Nous sommes tous responsables des actes que nous posons. Si nous transgressons les règles, nous serons sanctionnés. C’est la loi.

Parents et enfants doivent impérativement connaître ces règles.

Lorsqu’il n’y a pas de règles claires et donc de conséquences claires, certains harceleurs se sentent intouchables et continuent en toute impunité.
Même lorsque des victimes parlent, il arrive que des directions ou des enseignants minimisent les faits, considérant cela comme de simples conflits entre élèves. Cette passivité envoie un mauvais signal : elle légitime, voire encourage le harceleur à poursuivre ses actes.

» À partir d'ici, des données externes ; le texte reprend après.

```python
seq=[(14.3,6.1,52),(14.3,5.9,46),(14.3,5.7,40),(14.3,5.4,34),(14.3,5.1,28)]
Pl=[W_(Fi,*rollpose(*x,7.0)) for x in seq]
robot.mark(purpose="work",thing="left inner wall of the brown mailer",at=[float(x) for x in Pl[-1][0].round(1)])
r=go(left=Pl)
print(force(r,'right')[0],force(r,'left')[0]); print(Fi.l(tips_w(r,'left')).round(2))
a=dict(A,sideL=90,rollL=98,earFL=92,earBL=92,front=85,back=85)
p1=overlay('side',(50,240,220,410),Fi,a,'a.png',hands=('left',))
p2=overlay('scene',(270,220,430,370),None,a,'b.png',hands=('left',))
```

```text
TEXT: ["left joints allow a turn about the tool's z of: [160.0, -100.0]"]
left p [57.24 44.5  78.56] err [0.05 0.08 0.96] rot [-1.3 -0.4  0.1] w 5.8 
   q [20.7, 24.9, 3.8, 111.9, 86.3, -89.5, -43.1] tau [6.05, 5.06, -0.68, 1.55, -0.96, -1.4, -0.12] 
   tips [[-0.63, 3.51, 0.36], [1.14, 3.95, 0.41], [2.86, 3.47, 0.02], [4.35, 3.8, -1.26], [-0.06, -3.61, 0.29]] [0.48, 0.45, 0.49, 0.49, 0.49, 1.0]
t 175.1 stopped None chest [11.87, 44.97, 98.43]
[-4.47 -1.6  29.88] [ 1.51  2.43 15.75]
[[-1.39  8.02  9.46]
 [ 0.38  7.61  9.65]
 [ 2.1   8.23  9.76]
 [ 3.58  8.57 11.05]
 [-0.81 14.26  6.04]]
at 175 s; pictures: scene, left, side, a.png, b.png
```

« Pas de sanction, donc je peux recommencer. Je fais rire les autres, donc je peux recommencer. Personne ne m’arrête,  donc je peux continuer. » (dixit)

 Voir aussi cet article : Le harcèlement à l'école, le prendre au sérieux, le prévenir et agir rapidement

Pourquoi certains harceleurs demandent à être arrêtés ?

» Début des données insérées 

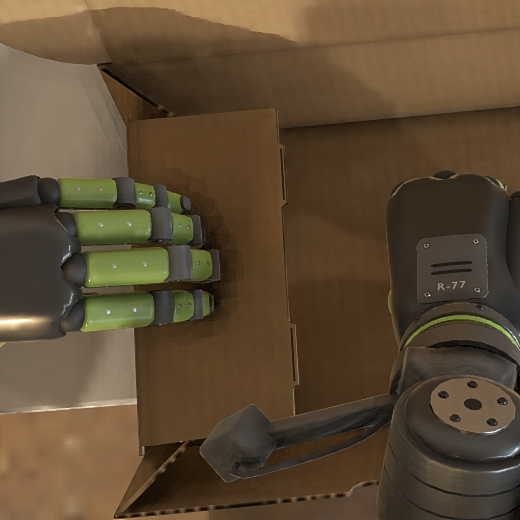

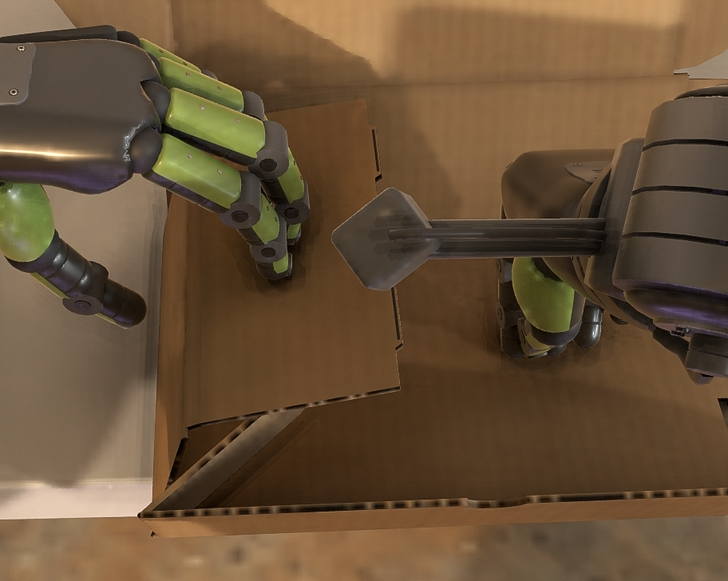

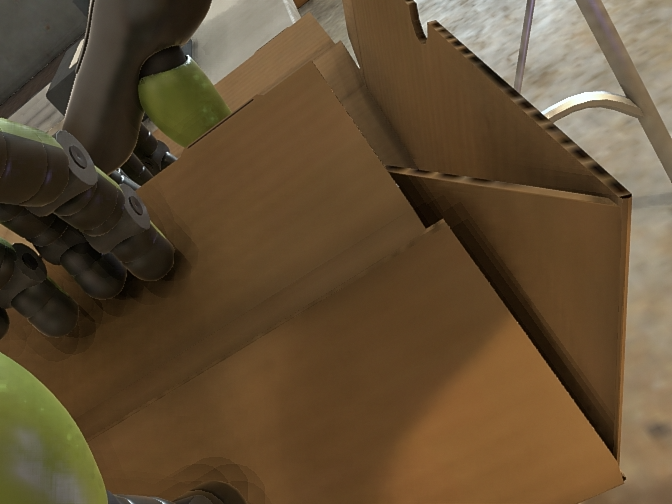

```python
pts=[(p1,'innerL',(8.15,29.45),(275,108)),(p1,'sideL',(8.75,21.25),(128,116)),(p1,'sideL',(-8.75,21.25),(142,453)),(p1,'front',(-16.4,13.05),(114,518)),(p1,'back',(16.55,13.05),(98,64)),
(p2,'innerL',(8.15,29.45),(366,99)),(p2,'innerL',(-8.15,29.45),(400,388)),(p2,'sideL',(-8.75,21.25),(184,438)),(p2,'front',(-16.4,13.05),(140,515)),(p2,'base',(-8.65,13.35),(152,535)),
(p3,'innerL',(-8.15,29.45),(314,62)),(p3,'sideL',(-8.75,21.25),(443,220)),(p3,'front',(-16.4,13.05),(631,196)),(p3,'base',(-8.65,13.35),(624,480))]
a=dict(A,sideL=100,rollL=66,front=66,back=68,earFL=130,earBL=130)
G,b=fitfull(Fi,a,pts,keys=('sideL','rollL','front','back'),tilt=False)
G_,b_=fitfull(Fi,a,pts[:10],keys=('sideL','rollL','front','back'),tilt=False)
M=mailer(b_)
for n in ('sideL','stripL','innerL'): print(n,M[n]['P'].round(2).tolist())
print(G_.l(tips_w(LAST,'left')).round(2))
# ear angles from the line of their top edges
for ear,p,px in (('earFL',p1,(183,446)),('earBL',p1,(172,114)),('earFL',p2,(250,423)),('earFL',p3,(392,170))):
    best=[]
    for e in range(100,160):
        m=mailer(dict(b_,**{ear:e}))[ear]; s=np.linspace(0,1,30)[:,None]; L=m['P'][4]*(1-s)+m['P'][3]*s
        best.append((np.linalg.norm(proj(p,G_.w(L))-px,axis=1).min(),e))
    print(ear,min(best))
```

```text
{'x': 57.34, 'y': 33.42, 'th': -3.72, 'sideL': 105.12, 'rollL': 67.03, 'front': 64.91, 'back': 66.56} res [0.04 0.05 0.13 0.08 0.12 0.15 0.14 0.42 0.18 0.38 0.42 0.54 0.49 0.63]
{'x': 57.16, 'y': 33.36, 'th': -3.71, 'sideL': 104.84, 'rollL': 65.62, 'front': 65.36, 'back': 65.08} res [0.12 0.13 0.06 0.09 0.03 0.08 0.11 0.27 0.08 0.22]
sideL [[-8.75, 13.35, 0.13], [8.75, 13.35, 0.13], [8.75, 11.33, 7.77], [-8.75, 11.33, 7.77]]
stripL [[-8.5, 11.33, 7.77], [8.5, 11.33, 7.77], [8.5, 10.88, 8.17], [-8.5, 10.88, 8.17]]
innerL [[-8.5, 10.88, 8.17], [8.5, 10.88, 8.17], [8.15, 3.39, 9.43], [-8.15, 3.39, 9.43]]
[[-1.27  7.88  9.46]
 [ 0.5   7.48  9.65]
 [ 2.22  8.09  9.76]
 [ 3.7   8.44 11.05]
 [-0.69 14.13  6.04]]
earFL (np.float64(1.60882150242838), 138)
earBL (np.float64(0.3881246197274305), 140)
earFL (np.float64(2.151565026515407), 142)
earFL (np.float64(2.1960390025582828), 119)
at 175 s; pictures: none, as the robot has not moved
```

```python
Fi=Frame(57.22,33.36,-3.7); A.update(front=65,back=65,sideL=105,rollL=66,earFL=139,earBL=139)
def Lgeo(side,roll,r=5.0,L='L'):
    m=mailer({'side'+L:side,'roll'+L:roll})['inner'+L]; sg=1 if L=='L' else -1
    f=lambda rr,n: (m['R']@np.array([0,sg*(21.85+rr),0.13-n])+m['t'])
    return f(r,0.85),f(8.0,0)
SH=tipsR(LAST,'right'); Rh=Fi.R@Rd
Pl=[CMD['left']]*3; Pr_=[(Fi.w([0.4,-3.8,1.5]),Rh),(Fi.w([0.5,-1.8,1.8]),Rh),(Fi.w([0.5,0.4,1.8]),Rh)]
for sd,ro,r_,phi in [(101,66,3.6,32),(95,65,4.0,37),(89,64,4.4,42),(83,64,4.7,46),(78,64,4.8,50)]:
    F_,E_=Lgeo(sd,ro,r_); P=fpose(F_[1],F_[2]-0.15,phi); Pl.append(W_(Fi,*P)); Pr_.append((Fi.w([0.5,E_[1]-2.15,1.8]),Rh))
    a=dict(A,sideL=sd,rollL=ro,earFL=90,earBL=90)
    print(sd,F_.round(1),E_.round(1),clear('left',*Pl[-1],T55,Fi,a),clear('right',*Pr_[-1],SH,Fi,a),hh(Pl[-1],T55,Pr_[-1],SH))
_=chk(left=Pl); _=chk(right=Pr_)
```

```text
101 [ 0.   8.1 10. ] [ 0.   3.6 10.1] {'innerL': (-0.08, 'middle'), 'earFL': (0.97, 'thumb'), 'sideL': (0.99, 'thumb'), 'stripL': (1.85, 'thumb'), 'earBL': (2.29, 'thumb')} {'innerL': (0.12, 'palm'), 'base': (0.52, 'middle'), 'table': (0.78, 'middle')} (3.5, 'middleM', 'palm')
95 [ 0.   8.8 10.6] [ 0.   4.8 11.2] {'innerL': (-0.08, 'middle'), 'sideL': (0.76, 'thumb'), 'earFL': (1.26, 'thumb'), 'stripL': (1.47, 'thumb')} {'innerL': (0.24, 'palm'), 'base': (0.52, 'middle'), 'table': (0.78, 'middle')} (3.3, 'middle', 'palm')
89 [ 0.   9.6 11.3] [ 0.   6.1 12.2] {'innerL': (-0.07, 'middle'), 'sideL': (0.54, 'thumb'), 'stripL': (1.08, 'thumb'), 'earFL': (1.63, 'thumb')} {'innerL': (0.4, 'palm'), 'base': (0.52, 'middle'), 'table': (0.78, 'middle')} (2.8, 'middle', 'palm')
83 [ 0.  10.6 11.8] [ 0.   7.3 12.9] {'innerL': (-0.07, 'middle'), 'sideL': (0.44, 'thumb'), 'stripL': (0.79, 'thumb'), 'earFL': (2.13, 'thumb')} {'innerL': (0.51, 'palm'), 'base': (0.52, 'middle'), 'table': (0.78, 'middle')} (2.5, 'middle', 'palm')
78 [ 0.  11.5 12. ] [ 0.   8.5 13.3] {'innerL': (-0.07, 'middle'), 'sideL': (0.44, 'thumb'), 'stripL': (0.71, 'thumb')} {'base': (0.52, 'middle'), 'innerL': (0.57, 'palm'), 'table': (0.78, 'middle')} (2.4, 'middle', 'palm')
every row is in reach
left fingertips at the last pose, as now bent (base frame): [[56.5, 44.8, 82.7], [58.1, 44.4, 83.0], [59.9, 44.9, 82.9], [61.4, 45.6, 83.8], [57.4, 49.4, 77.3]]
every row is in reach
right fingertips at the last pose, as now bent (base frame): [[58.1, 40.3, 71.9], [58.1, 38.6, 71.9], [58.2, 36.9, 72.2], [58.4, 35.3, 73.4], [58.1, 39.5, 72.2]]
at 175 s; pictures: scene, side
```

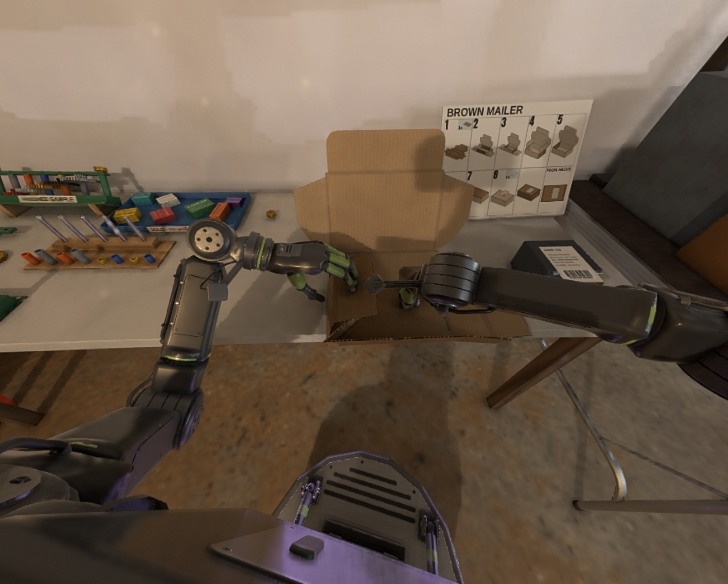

On pourrait croire que les harceleurs ont du plaisir à faire ce qu’ils font, mais ce n’est pas toujours le cas. Certains, pris dans un engrenage relationnel systémique, en viennent à espérer secrètement qu’on leur mette des limites pour sortir du rôle de harceleur, de leader du groupe, de meneur… Ils se trouvent épuisés par la pression du groupe.  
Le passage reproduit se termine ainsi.